While sweeping political economic changes have taken place since the Special Period and over the course of this research, households in Santiago de Cuba still struggle to access basic ingredients, live with sporadic food shortages and economic hardship. My visit in July 2019 indicates that food access issues may be worsening. During this research trip I observed families both shift their food acquisition strategies by dedicating more time, energy, and additional people from the household to spend time waiting in long lines at different stores and markets as well as searching for food on the black market, and reduce their household food consumption by limiting the food intake of everyone in the family or just certain adults.
For example, during the summer of 2019 when I spoke with Maria Julia, whom I have known since 2008 and who has been a long-time participant in my research, she told me that she had basically given up on cooking real meals. Maria Julia, who works full-time and cares for her teenage son, simply felt that she no longer had the time to run around looking for ingredients to put together “real meals.” She explained, “If I have in my mind that I want to make arroz con pollo, I have to make sure I have enough rice, see where I can get some chicken—and God knows we haven’t seen chicken around here for months—and then the onion, and the peppers, the spices, the garlic, the tomato sauce. Well you can never find it all, and I just gave up on trying. So now I make white rice and inventos (inventions). If chicken appears, we eat it, if not I fry up an egg and that’s it.” To give some context, since I have known her Maria Julia has been the epitome of the perfect Cuban homemaker, always ensuring that her family had three well rounded meals a day. This change toward cooking “whatever appeared” and giving up on the “proper meal” was a radical shift for Maria Julia.

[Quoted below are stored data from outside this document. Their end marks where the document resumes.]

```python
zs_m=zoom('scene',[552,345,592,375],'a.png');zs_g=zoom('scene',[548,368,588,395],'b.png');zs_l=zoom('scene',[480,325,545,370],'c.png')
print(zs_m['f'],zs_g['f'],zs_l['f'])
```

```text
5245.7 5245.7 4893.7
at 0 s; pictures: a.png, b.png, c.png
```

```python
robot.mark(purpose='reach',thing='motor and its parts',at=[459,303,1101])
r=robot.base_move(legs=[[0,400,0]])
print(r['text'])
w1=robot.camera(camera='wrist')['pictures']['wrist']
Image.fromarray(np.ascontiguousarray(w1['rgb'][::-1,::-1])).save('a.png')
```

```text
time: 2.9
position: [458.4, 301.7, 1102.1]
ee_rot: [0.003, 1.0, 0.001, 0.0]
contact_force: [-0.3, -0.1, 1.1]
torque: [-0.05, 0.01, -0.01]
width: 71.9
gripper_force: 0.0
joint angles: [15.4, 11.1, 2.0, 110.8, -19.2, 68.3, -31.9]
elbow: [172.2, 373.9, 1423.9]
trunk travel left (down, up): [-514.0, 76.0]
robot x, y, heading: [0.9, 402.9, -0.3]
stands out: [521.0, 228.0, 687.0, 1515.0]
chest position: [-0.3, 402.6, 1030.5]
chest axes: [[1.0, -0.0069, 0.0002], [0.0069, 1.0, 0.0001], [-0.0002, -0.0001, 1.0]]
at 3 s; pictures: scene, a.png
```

In Food in Cuba: The Pursuit of a Decent Meal, I draw on research over the past decade to detail the tactics and strategies that Cubans employ to overcome scarcities and attempt to maintain a decent quality of life. As conditions worsen due to geopolitical and economic shifts with Trump’s policies, Cubans continue to struggle to acquire the basic things necessary to be able to eat well. The struggle to eat well is about more than preventing hunger and malnutrition; it is also about maintaining the daily practices that symbolize living a good life.
In the Feb 25, 2020 debate Sanders implored us to be honest about U.S. foreign policy, what I have detailed here and elaborate on in the book show the ways that U.S. sanctions have severely hindered the wellbeing of the people of Cuba. Yet, in spite of these sanctions Cuba still maintains stellar social indicators.